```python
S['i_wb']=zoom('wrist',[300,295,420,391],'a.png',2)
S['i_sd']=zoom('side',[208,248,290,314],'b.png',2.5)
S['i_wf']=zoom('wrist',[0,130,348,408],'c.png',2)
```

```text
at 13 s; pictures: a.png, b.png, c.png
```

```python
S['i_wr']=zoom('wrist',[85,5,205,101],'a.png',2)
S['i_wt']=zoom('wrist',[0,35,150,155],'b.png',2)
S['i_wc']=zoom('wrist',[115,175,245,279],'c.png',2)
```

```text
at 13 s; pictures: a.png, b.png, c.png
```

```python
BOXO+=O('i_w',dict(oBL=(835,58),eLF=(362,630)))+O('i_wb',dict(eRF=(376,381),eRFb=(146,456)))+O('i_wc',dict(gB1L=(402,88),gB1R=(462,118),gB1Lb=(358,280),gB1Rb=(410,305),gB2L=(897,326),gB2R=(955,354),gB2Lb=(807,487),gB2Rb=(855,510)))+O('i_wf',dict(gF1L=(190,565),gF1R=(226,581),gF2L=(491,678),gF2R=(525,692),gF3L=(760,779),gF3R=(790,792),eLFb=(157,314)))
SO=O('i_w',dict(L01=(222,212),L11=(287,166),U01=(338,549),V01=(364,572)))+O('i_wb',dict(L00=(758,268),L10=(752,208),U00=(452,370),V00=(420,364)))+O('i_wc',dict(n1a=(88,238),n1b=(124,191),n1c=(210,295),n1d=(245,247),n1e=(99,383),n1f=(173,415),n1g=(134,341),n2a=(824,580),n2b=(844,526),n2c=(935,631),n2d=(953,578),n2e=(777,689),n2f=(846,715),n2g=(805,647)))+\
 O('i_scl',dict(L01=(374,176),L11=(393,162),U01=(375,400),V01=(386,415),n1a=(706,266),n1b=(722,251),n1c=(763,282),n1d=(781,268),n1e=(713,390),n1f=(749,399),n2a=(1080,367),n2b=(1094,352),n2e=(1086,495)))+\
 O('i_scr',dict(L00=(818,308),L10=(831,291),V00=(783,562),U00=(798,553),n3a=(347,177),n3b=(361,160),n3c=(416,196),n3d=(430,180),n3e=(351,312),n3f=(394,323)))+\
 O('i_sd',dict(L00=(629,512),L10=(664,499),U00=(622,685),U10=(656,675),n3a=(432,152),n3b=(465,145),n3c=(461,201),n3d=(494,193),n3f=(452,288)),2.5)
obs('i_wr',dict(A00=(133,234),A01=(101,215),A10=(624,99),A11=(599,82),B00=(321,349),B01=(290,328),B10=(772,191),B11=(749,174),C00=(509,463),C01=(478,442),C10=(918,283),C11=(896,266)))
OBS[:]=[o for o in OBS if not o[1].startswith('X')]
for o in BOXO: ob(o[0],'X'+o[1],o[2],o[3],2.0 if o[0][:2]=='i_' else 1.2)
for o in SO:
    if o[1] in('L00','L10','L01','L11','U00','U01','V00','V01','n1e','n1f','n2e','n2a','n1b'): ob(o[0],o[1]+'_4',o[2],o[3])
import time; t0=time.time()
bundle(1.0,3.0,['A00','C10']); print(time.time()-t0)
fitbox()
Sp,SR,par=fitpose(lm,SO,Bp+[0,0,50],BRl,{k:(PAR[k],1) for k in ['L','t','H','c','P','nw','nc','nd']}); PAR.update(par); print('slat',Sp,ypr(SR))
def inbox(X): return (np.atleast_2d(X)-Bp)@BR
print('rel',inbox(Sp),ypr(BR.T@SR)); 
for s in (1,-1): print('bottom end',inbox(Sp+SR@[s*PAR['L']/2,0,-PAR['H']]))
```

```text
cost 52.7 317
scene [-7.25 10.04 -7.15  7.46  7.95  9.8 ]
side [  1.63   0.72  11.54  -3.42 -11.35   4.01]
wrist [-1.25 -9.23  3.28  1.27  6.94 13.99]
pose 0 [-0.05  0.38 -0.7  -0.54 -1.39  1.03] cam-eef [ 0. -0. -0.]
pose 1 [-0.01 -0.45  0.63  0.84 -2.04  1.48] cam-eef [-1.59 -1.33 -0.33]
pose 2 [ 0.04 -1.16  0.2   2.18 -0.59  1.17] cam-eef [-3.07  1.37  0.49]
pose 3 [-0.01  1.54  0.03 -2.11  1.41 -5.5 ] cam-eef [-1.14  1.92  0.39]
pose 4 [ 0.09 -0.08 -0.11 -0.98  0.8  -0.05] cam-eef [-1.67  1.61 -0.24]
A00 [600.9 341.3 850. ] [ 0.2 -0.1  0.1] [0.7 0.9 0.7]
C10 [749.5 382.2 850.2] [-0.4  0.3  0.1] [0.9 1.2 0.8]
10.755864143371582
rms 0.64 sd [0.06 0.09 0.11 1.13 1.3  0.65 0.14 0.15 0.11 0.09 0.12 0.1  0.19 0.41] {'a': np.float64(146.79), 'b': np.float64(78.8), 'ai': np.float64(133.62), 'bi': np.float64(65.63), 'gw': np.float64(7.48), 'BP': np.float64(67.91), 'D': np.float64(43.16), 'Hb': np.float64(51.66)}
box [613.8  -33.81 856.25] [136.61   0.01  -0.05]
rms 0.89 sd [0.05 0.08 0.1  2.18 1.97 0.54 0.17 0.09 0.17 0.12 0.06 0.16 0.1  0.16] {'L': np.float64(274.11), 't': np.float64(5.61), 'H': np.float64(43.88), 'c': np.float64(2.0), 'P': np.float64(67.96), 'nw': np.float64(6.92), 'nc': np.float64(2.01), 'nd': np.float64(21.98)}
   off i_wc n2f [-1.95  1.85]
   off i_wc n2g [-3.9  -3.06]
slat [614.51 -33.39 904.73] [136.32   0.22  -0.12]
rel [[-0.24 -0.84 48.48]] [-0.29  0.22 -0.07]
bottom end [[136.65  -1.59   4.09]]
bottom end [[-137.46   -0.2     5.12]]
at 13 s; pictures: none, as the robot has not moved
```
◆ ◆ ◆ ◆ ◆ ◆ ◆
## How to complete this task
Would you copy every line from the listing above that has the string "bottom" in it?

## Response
for s in (1,-1): print('bottom end',inbox(Sp+SR@[s*PAR['L']/2,0,-PAR['H']]))
bottom end [[136.65  -1.59   4.09]]
bottom end [[-137.46   -0.2     5.12]]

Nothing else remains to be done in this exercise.